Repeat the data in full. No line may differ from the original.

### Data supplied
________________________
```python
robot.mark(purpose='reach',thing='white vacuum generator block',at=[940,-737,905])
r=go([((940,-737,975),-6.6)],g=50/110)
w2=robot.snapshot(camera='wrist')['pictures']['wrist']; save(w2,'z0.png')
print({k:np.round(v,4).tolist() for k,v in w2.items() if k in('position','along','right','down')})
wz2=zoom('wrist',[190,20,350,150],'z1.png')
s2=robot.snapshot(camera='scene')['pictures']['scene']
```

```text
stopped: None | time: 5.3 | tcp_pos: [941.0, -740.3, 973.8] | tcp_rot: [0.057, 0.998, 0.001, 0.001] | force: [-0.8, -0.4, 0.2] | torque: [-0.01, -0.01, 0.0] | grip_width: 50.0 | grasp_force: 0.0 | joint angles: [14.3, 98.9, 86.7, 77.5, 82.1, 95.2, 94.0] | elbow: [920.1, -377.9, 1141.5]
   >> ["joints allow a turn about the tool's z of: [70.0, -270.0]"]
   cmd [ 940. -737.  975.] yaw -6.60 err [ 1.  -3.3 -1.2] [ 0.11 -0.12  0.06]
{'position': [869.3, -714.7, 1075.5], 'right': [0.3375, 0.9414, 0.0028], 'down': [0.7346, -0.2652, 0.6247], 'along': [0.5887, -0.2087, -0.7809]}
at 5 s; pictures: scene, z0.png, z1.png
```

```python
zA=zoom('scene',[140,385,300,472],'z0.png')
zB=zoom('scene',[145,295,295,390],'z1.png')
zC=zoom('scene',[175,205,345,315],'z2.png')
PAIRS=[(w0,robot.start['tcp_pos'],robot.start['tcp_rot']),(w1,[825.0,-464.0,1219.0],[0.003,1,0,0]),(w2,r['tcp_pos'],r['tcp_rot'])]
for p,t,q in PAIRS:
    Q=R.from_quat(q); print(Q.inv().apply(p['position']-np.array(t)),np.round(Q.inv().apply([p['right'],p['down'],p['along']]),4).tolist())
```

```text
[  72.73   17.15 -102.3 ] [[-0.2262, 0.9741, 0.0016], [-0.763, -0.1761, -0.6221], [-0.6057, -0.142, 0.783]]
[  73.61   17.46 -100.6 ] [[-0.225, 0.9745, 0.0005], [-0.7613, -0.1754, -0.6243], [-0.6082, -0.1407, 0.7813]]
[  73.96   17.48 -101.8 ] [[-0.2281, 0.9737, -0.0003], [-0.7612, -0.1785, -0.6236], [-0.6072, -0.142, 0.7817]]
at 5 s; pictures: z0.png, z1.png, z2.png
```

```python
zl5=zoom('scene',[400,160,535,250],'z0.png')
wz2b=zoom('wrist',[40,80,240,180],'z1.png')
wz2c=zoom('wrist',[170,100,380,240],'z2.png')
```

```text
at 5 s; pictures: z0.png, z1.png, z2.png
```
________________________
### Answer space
```python
robot.mark(purpose='reach',thing='white vacuum generator block',at=[940,-737,905])
r=go([((940,-737,975),-6.6)],g=50/110)
w2=robot.snapshot(camera='wrist')['pictures']['wrist']; save(w2,'z0.png')
print({k:np.round(v,4).tolist() for k,v in w2.items() if k in('position','along','right','down')})
wz2=zoom('wrist',[190,20,350,150],'z1.png')
s2=robot.snapshot(camera='scene')['pictures']['scene']
```

```text
stopped: None | time: 5.3 | tcp_pos: [941.0, -740.3, 973.8] | tcp_rot: [0.057, 0.998, 0.001, 0.001] | force: [-0.8, -0.4, 0.2] | torque: [-0.01, -0.01, 0.0] | grip_width: 50.0 | grasp_force: 0.0 | joint angles: [14.3, 98.9, 86.7, 77.5, 82.1, 95.2, 94.0] | elbow: [920.1, -377.9, 1141.5]
   >> ["joints allow a turn about the tool's z of: [70.0, -270.0]"]
   cmd [ 940. -737.  975.] yaw -6.60 err [ 1.  -3.3 -1.2] [ 0.11 -0.12  0.06]
{'position': [869.3, -714.7, 1075.5], 'right': [0.3375, 0.9414, 0.0028], 'down': [0.7346, -0.2652, 0.6247], 'along': [0.5887, -0.2087, -0.7809]}
at 5 s; pictures: scene, z0.png, z1.png
```

```python
zA=zoom('scene',[140,385,300,472],'z0.png')
zB=zoom('scene',[145,295,295,390],'z1.png')
zC=zoom('scene',[175,205,345,315],'z2.png')
PAIRS=[(w0,robot.start['tcp_pos'],robot.start['tcp_rot']),(w1,[825.0,-464.0,1219.0],[0.003,1,0,0]),(w2,r['tcp_pos'],r['tcp_rot'])]
for p,t,q in PAIRS:
    Q=R.from_quat(q); print(Q.inv().apply(p['position']-np.array(t)),np.round(Q.inv().apply([p['right'],p['down'],p['along']]),4).tolist())
```

```text
[  72.73   17.15 -102.3 ] [[-0.2262, 0.9741, 0.0016], [-0.763, -0.1761, -0.6221], [-0.6057, -0.142, 0.783]]
[  73.61   17.46 -100.6 ] [[-0.225, 0.9745, 0.0005], [-0.7613, -0.1754, -0.6243], [-0.6082, -0.1407, 0.7813]]
[  73.96   17.48 -101.8 ] [[-0.2281, 0.9737, -0.0003], [-0.7612, -0.1785, -0.6236], [-0.6072, -0.142, 0.7817]]
at 5 s; pictures: z0.png, z1.png, z2.png
```

```python
zl5=zoom('scene',[400,160,535,250],'z0.png')
wz2b=zoom('wrist',[40,80,240,180],'z1.png')
wz2c=zoom('wrist',[170,100,380,240],'z2.png')
```

```text
at 5 s; pictures: z0.png, z1.png, z2.png
```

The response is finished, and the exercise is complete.